明神平、水無山方面 にわかにガスが晴れてきた 大高山脈 岩止め 20数台停まっている
 11時に下山開始。天気は回復傾向にあるのか、明神平・水無山が見えて来た。にわかに山のガスが晴れたりするが、すぐにガスってしまう。ふと見ると、登山道でない所を5、6人のグループが来ている。そこはトレースもない昔の道との事で何度も転んでいる人がいる。危ないな〜。日曜日なので、家族連れや、冬山の準備をしてない人達も樹氷を見に何人か登って来るのに出会ったが、山はあなどってはいけない。

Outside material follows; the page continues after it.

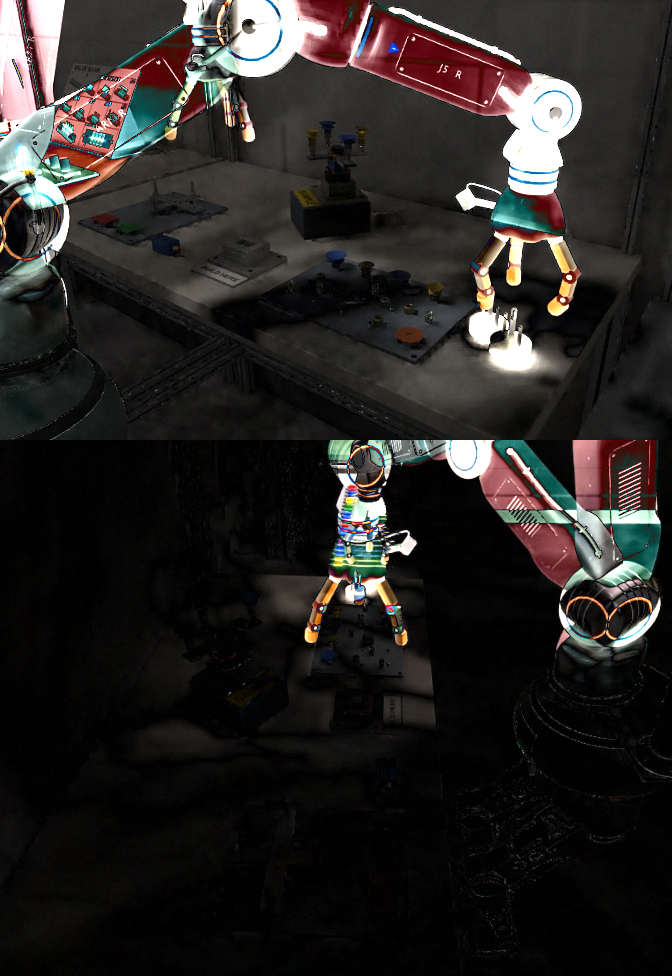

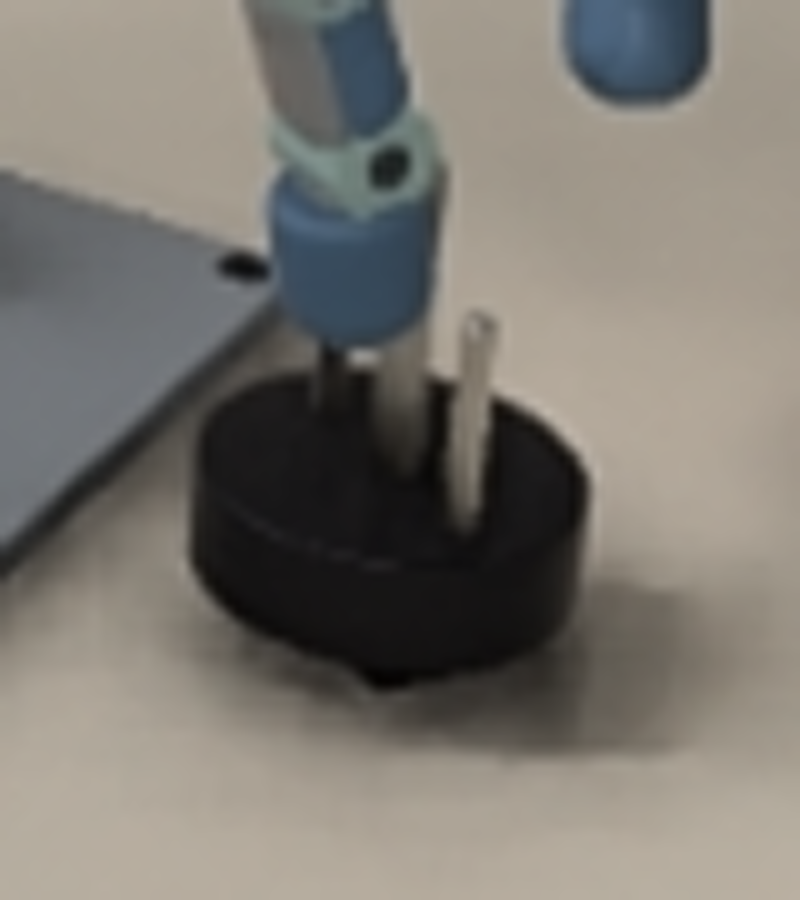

 13時50分に林道終点駐車場に帰った。昨日の2倍の20数台の車が停まっていた。温泉は前回、『やはた温泉』に入湯した時に、髪を洗おうと蛇口をひねると水しか出なかった悪い思い出があったので、『たかすみ温泉』に行こうとしたのだけれど・・、いままであった標識がなくなって・・、結局吉野町に戻って老人福祉センターの『中荘温泉』(町内以外は700円、少し高い)に入湯して帰った。

千代の写真を見る。

 11日【武奈ケ岳】
 『なべちゃんが、HP閉められたようです。寂しいけど 諸事情がおありになるのでしょうね。でも、、寂しい。』
との、てるみさんからの掲示板への書き込みで、当HPでもリンクしている 〜なべちゃんの自然の中にでかけよう〜 を見てみると

〜なべちゃんの自然の中にでかけよう〜のホームページは
1996年から続けてきましたが、内容がちぐはぐになったり
身辺のいろいろな変化から更新も思うようにやれなくなっていました。
勝手ながら、休止することといたしました。

2006.2.5  −なべちゃん−
なべちゃん掲示板は当面残します

と挨拶文だけになっていた。

千代
なべちゃんのHPが愛媛の山のHPの草分けで、在職中からよく見てました。このHPを開いたのも、なべちゃんのHPを見て、私達もいつか・・と思っていて、やっと開設出来たのです。
さびしいですが、休止との事なので、又再開される日を首を長くして待ってます。


てるみです(摩耶原人)
千代さんも なべちゃん がきっかけ、なのですか。
私は3年前 石鎚へ登る時 検索して、知りました。メールに添付して 石鎚の地図を送ってくださり感激しました。そのうえ ニノ鎖元で 5分間遭遇。
「沼田さんはおられますか〜〜?」の なべちゃんのお声 今も忘れません。♪ 復帰待ち遠しいですね。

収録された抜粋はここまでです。